By Ramnath Iyer, Managing Director, MSCI Inc
Ramnath Iyer, Managing Director, MSCI Inc
The recent furore over startups reneging on their campus offers poses two questions, one if the much touted unicorns are more hype than reality and two why all the bright minds in these organizations could not forecast their people requirements scientifically and why they took the easy path of backing out from offers made in premier campuses. This piece only considers the easier of the two questions and will not attempt the answer if unicorns have any future!

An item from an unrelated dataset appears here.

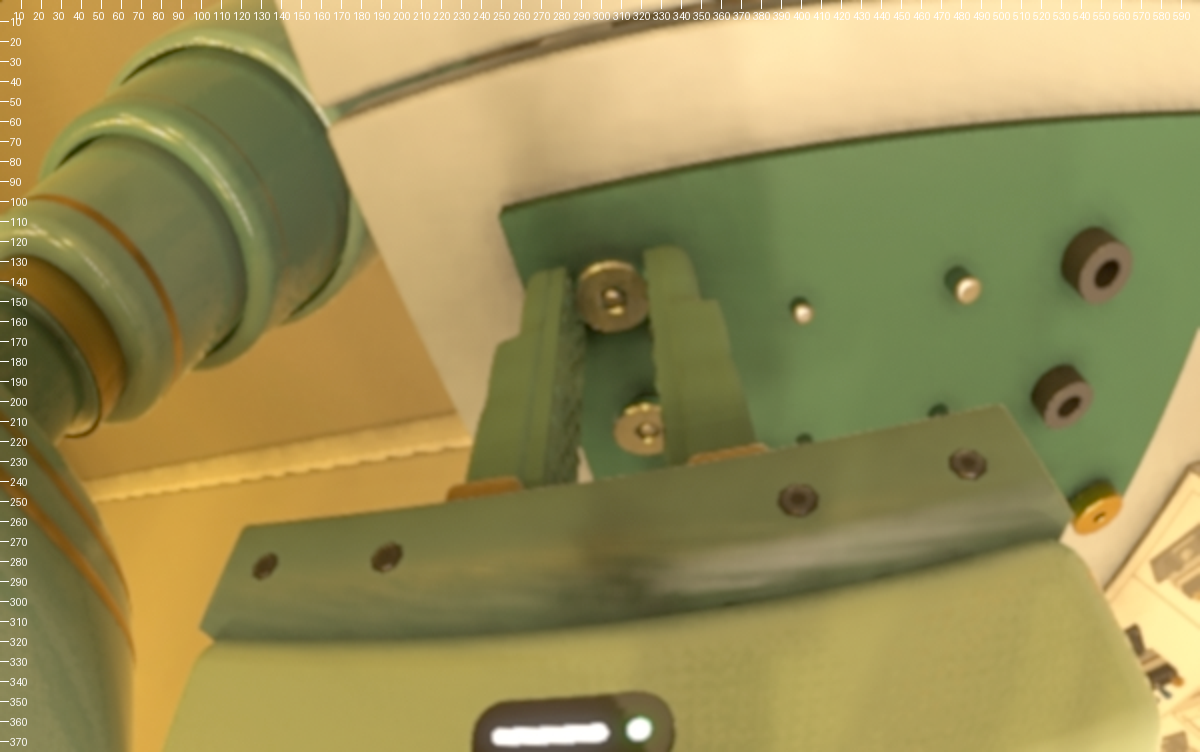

All of us know, most of us have experienced business cycles and some of us learn that an organization growing in revenues and profits perplexingly is not the same as the organization doing well. This is explained better by understanding how business cycles work; when an organization experiences increased demand for their products/services, they start expanding to meet the spurt in demand. The expansion shows up as increase in investment, production, number of staff, amount of sales and profits. With increase in sales and profits also come higher salaries and employee benefits. All organizations in the industry gear up to meet demand and each of them assumes a certain market share, often more than the current share when planning their capacity increase and when the business cycle turns, the same organizations scramble to re-purpose the capacity or reduce costs and increase productivity.
For startups however business cycles don’t apply initially and the reasons for this are many; startups are typically disruptive and create a market instead of occupying an existing market, their primary differentiator is innovation and the demand itself grows exponentially instead of a linear growth seen in mature market segments. The initial startup (7-10 years) business cycle (graphic from startupcommons.org) is all about establishing a niche, creating customer loyalty and scaling to meet market demand and they are used to burning a lot of cash while doing all of the above and seldom are they accountable for traditional business metrics of percent margins, EPS, dividends, etc. during this time.

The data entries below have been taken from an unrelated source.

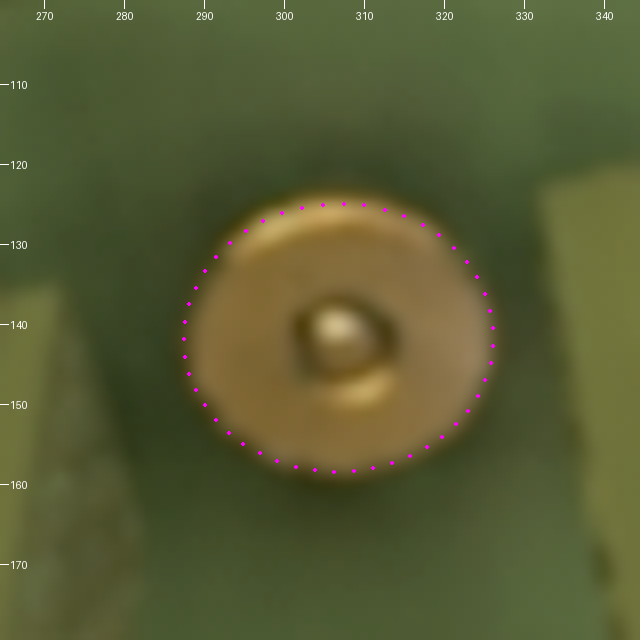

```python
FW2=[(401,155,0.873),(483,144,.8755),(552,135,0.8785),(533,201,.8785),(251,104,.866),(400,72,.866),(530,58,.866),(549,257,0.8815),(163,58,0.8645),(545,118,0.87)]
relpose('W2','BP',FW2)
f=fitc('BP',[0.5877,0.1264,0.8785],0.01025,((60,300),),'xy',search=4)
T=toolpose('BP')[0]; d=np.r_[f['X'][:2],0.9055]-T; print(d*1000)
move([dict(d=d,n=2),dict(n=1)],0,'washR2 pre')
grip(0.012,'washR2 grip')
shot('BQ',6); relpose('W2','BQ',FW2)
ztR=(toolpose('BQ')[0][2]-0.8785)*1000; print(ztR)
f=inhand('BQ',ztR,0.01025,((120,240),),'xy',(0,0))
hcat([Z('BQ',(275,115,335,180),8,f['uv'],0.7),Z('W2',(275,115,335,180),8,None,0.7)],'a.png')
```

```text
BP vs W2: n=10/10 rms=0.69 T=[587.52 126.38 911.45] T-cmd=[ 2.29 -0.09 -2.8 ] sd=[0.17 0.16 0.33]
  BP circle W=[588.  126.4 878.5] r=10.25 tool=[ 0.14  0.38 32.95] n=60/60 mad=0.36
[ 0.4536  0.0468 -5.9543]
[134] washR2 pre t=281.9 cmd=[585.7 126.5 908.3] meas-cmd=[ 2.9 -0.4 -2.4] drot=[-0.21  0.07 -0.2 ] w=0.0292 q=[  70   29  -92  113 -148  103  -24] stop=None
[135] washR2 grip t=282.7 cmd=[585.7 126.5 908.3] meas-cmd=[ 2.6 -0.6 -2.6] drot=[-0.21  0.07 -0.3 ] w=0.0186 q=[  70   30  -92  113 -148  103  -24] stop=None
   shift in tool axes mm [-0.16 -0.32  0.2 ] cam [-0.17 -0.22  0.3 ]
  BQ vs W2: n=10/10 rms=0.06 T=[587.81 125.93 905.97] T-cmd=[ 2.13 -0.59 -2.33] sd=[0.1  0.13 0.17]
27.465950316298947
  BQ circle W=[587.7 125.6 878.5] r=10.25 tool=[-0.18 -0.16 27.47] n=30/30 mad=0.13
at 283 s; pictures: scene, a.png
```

This is where the complexities begin; as soon as a startup proves a concept and establishes a market, it opens doors for competition. Often today competition is not with other startups but with established giants who in the past have been caught napping and had to answer a lot of uncomfortable questions or with international players from which the startup had initially borrowed the idea.
When organizations with deep pockets and staying power enter the market, the startups which have become touted Unicorns suddenly experience unprecedented levels of competition and their forecasts start to go haywire. With the tumbling forecasts come tumbling valuations and the investors begin to mark down their investments and simultaneously ask the management in the Unicorns to show more accountability and do everything to meet their business plans, leading to knee jerk cost control measures.
These cost control measures manifest in the form of high profile management exits, delays in on-boarding expensive talent, slashing of ad/promotion spends and reduction in discounts/increase in platform fees.
In summary, startups in the scale up phase seldom expect competition and business cycle to hit them simultaneously and when it happens the outcomes are unpleasant to all stakeholders and to address this reality they need to institute the following in their scale up phase:
1. A strong financial control function that seeks a justification of every $ spent and evaluates the cost benefits before approving spends
2. Market and competitor assessment function that reports directly to the CEO and is tasked by the board to provide an independent and pragmatic view on market developments
3. Operations that can scale without increasing fixed costs, even if it means the operating costs are marginally higher
4. A customer base that is brand+service and not discount loyal
Some of the above steps will curb the unjustified euphoria and ensure that the startup scales its business entirely on market fundamentals instead of perceptions and easy availability of funding and in the bargain prevent many stakeholders from myriad disappointments.